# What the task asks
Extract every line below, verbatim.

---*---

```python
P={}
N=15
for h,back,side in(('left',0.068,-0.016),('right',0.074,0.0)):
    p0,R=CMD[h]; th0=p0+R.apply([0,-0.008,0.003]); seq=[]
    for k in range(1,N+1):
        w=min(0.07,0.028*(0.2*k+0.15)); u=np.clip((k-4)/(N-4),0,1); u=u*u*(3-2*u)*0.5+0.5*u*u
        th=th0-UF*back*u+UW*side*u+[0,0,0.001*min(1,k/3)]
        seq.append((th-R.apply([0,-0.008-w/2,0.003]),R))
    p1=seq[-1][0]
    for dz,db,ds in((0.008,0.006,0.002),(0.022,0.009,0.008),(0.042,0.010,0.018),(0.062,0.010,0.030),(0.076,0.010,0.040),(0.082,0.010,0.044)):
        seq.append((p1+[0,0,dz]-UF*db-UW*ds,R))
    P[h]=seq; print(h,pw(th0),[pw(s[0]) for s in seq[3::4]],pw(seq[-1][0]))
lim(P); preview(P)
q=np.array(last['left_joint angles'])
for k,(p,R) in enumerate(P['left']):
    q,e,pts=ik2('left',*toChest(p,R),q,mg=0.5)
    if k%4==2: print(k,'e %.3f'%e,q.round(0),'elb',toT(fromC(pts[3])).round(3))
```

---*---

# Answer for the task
```python
P={}
N=15
for h,back,side in(('left',0.068,-0.016),('right',0.074,0.0)):
    p0,R=CMD[h]; th0=p0+R.apply([0,-0.008,0.003]); seq=[]
    for k in range(1,N+1):
        w=min(0.07,0.028*(0.2*k+0.15)); u=np.clip((k-4)/(N-4),0,1); u=u*u*(3-2*u)*0.5+0.5*u*u
        th=th0-UF*back*u+UW*side*u+[0,0,0.001*min(1,k/3)]
        seq.append((th-R.apply([0,-0.008-w/2,0.003]),R))
    p1=seq[-1][0]
    for dz,db,ds in((0.008,0.006,0.002),(0.022,0.009,0.008),(0.042,0.010,0.018),(0.062,0.010,0.030),(0.076,0.010,0.040),(0.082,0.010,0.044)):
        seq.append((p1+[0,0,dz]-UF*db-UW*ds,R))
    P[h]=seq; print(h,pw(th0),[pw(s[0]) for s in seq[3::4]],pw(seq[-1][0]))
lim(P); preview(P)
q=np.array(last['left_joint angles'])
for k,(p,R) in enumerate(P['left']):
    q,e,pts=ik2('left',*toChest(p,R),q,mg=0.5)
    if k%4==2: print(k,'e %.3f'%e,q.round(0),'elb',toT(fromC(pts[3])).round(3))
```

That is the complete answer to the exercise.